At the OHS Leaders Summit, one concept resonated strongly across industries.
The “watermelon problem”.
Green on the outside, red on the inside.
It is a simple way of describing a complex issue: when reported safety performance looks healthy, but the lived experience of work tells a different story.
Julio Bara said, “We rely on data, but we do not always test whether it reflects what is actually happening.”
That tension matters because most organisations already have plenty of data. Lag indicators, lead indicators, audits and reporting packs all offer structure. But structure is not the same as truth. Good-looking data can still sit alongside unease, inconsistency and risk that people on the ground feel long before leaders see it.
Julio said, “Positive indicators should prompt confidence, but they should also prompt us to ask deeper questions.”
That was one of the Summit’s strongest reminders.
If leaders want a clearer picture of risk, they have to look beyond what is easy to count.
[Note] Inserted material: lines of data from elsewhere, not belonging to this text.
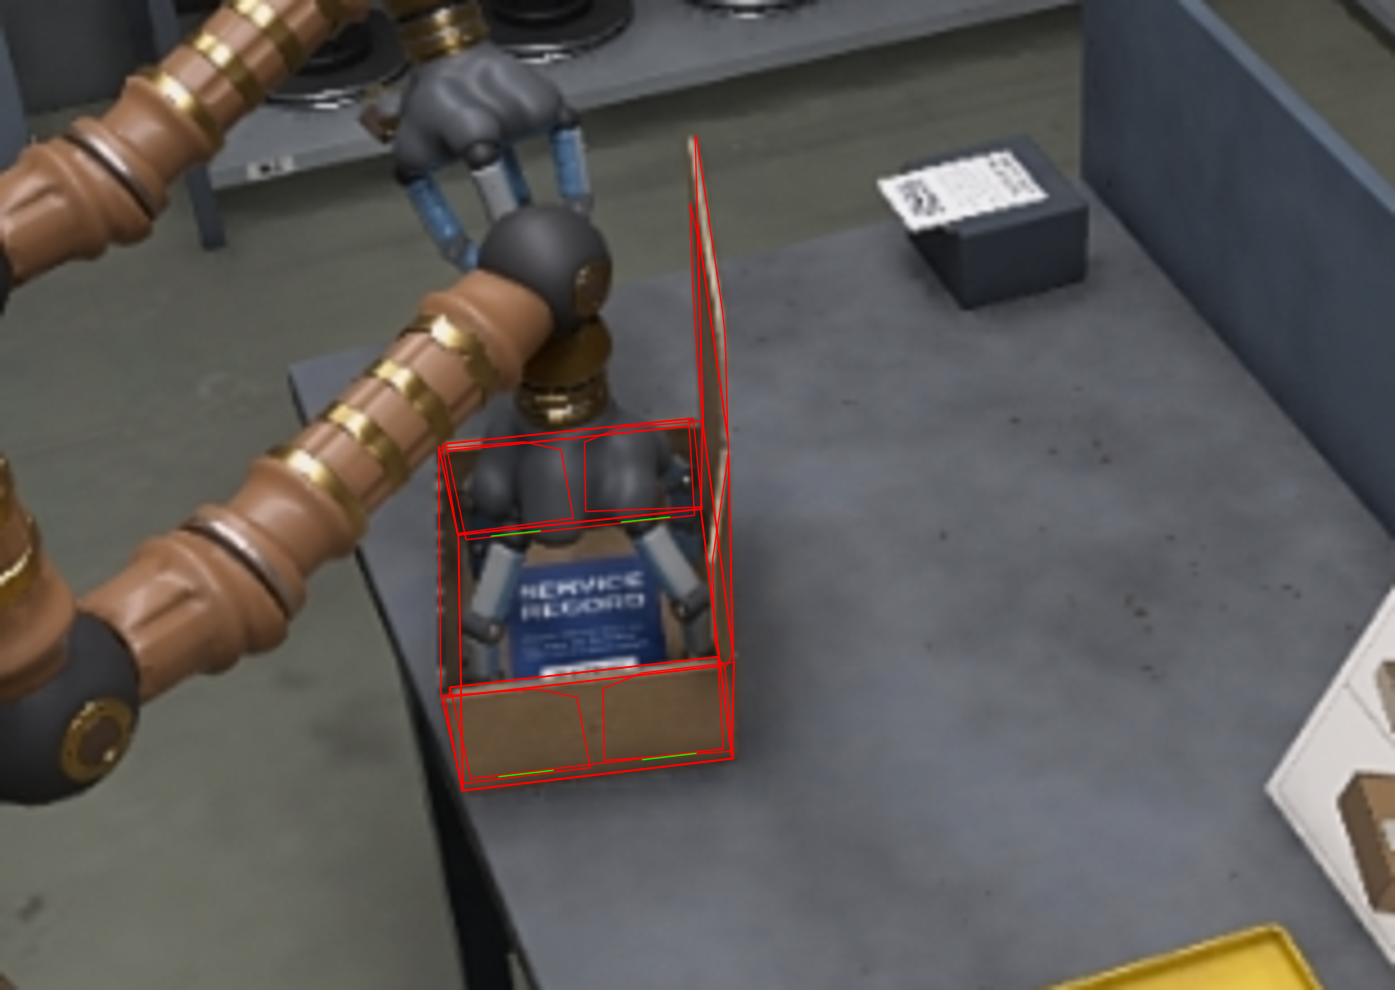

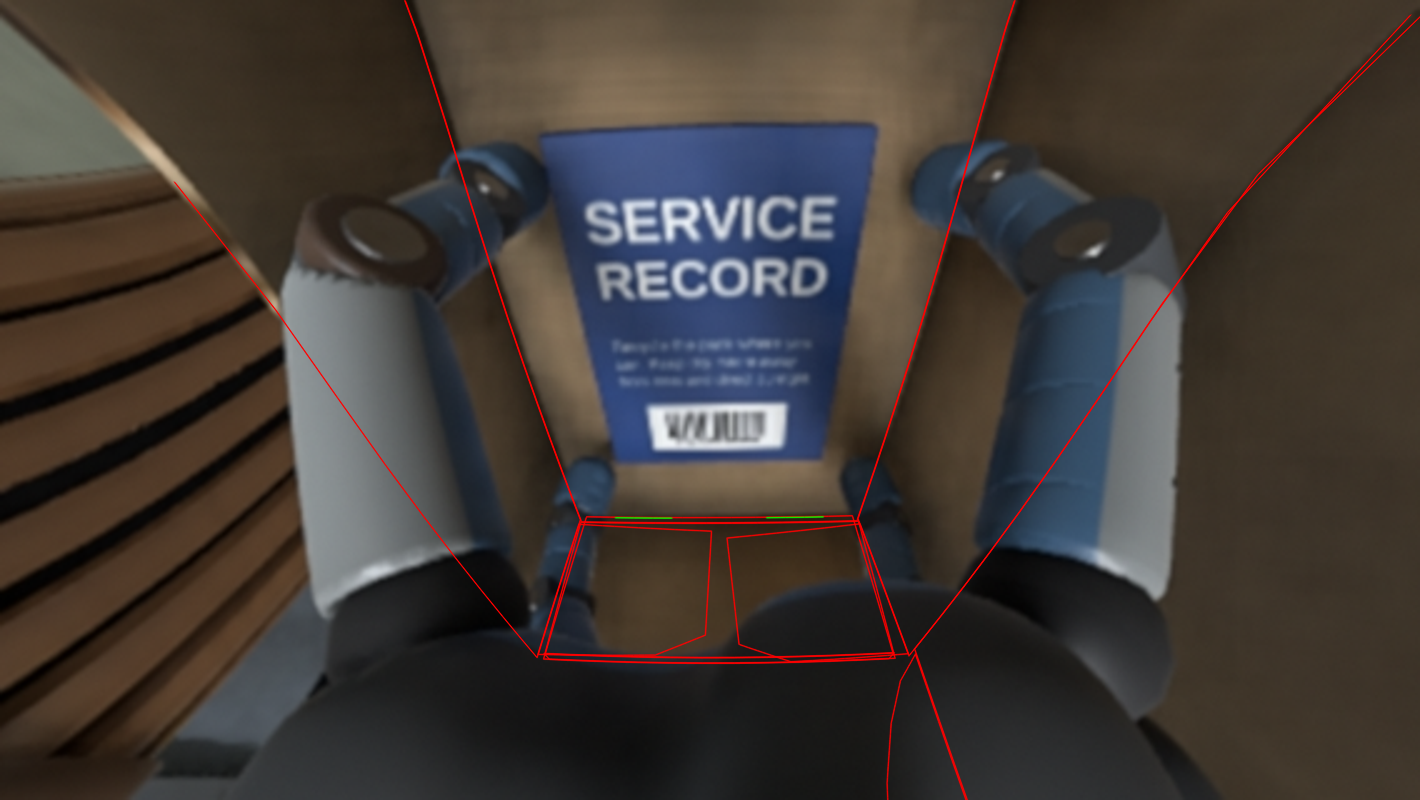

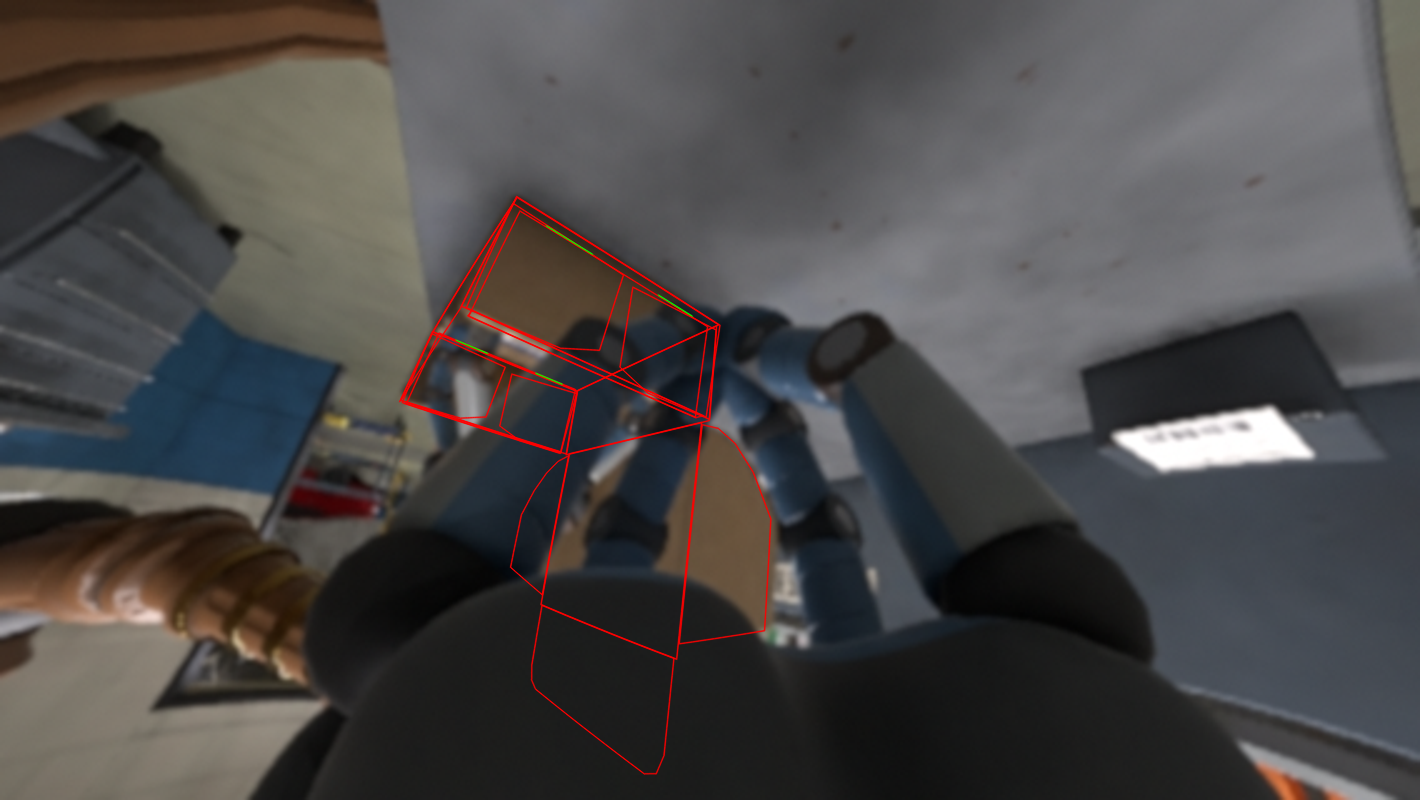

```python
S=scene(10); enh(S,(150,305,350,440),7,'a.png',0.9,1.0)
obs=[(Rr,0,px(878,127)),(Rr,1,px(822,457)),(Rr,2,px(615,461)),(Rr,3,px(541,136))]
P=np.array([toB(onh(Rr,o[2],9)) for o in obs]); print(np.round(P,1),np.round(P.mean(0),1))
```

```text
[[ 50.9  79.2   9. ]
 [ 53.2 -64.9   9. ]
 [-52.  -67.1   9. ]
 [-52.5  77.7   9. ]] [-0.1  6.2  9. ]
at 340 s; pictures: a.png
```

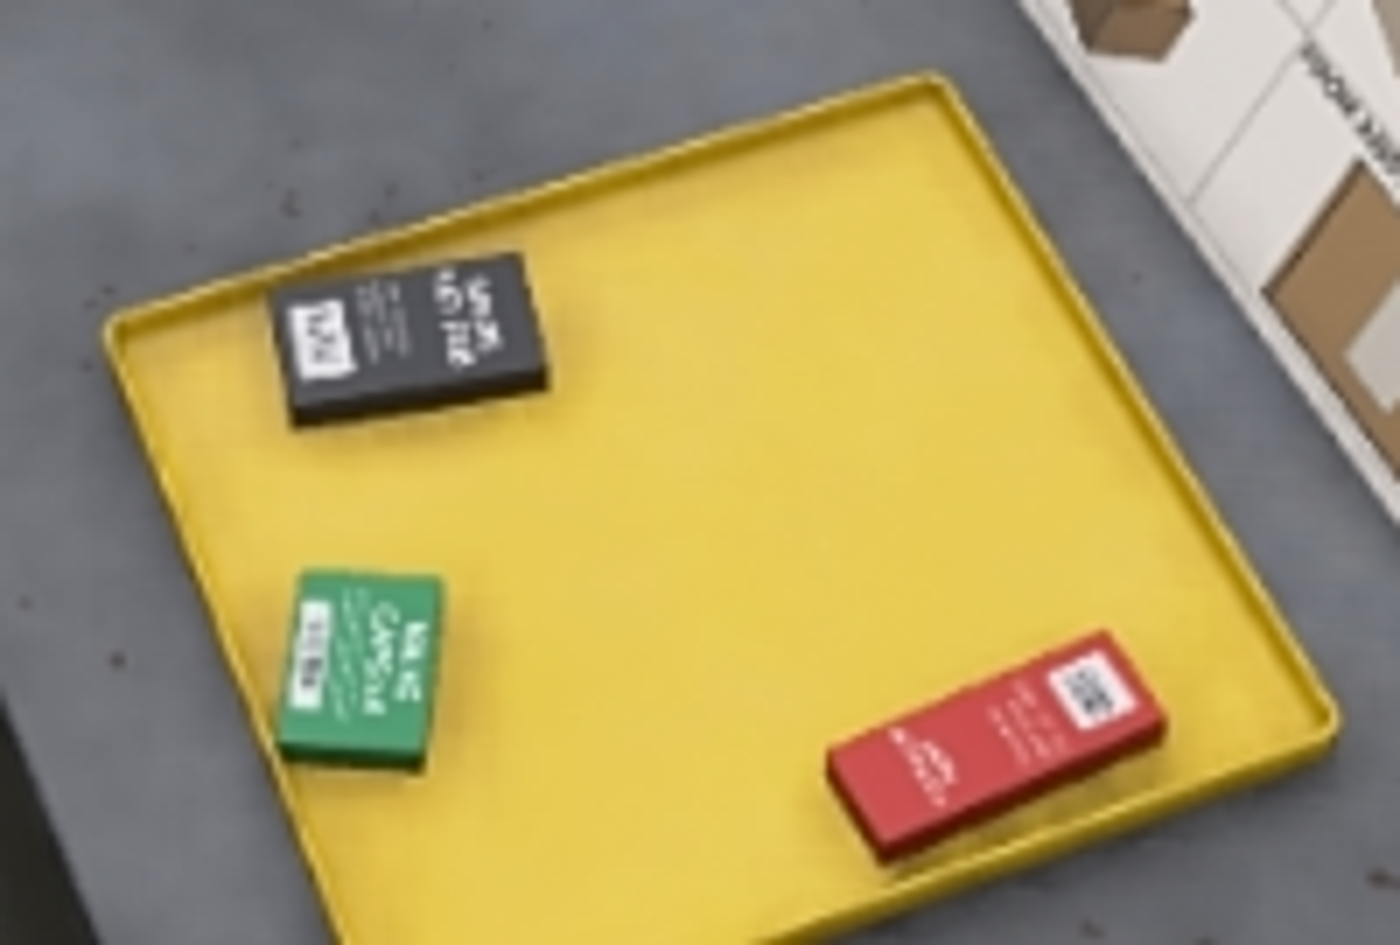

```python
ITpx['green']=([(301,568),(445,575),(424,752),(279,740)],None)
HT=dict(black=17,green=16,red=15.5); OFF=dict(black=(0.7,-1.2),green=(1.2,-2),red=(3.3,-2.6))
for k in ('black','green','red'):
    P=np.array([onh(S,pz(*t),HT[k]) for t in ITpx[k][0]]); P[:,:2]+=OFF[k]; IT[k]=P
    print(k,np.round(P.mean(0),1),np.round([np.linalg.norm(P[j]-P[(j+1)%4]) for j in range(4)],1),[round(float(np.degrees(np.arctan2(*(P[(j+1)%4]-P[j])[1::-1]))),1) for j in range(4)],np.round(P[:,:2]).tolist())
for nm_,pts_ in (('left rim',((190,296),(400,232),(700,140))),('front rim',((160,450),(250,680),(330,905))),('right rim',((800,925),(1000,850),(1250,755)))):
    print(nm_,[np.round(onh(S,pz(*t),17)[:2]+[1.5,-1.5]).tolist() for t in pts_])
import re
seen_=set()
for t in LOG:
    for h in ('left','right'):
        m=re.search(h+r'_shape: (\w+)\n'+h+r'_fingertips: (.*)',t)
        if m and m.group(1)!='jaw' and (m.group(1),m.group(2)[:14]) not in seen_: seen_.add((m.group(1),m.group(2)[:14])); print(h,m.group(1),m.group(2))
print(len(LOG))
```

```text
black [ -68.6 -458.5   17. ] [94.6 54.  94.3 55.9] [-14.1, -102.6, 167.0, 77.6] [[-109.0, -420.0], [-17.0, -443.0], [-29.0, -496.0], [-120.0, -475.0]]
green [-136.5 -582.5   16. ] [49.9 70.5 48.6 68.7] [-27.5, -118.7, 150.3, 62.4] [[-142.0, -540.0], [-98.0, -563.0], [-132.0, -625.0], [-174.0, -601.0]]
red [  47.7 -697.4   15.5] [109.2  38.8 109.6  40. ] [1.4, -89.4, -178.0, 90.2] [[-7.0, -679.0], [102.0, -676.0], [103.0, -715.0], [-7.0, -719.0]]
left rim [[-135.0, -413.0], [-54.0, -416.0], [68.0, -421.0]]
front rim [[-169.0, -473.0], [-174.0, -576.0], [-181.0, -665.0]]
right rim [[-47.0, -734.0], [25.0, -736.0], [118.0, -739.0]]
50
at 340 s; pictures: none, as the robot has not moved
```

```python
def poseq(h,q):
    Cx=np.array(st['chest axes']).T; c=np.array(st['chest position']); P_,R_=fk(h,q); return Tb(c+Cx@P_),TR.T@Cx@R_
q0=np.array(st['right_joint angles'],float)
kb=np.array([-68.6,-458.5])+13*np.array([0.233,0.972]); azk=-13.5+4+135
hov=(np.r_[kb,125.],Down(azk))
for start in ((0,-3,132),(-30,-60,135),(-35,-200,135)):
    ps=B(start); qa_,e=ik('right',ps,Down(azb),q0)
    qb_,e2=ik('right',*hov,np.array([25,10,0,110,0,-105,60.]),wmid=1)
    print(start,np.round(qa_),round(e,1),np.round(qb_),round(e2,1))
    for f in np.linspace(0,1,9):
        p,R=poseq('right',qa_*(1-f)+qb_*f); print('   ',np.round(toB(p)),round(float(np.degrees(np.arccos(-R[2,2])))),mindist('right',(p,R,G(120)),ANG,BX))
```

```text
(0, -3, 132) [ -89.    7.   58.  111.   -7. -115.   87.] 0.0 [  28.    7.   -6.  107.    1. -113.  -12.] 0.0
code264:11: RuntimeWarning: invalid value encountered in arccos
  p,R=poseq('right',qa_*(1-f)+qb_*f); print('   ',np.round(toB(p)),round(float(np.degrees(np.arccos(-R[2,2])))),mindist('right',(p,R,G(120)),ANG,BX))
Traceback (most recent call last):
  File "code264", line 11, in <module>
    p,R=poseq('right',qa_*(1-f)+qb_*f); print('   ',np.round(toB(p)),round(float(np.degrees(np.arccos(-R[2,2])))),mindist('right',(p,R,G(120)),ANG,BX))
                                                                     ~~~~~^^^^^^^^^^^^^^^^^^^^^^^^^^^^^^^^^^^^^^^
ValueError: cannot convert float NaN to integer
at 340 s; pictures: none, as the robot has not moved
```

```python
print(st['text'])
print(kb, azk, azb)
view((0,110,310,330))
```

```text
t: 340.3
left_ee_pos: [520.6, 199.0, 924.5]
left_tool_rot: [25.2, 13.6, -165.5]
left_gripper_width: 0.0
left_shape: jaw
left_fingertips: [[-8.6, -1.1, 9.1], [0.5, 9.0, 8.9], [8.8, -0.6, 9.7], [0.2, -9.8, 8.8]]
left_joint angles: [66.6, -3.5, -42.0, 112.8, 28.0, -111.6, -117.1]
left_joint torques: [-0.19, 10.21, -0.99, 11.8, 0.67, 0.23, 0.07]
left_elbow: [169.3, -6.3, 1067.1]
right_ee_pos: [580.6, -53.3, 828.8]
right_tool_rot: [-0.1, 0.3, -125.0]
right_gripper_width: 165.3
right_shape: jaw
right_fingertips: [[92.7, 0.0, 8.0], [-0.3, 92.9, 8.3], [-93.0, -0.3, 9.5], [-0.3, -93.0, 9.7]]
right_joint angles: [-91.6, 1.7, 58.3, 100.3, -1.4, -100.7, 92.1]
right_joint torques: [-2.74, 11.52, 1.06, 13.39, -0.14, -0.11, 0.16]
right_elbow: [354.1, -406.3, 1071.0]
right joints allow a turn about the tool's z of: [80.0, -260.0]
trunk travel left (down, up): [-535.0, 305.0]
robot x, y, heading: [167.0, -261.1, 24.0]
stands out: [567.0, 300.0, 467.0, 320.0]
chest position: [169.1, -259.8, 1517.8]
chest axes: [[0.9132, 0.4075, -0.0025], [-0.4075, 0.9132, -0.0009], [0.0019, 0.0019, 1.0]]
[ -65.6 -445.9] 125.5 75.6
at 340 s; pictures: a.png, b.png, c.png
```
They have to understand what work actually feels like; where the pressure points are, where the disconnects sit, and where systems sound stronger on paper than they feel in practice.
Julio said, “If we are not hearing uncomfortable feedback, we are unlikely to be seeing the full picture.”
This is where trust plays a central role in this process.
In many workplaces, trust exists within crews or immediate teams, but it does not always extend to the wider organisation. That shapes what people say, what they hold back, and whether issues are raised early enough to matter.
Julio said, “People will share what they feel safe to say, not always what needs to be said.”
That is why the answer is not to abandon metrics. It is to test them against lived experience. To pair data with direct engagement. To create ways for individuals to speak honestly. And when they do, to act visibly enough that people believe the effort was worth making.
Julio said, “Listening without action reinforces the belief that nothing changes.”
That point lands because it is true in more than safety.
The quality of insight a business receives is shaped by what people believe will happen after they speak up. If the feedback disappears into process, trust shrinks. If something changes, even in a small and practical way, credibility starts to build.
That is where the watermelon analogy becomes useful. It reminds leaders not to be seduced by the surface.
What looks green on the surface may not be healthy underneath, and data only matters if it reflects the reality of the work.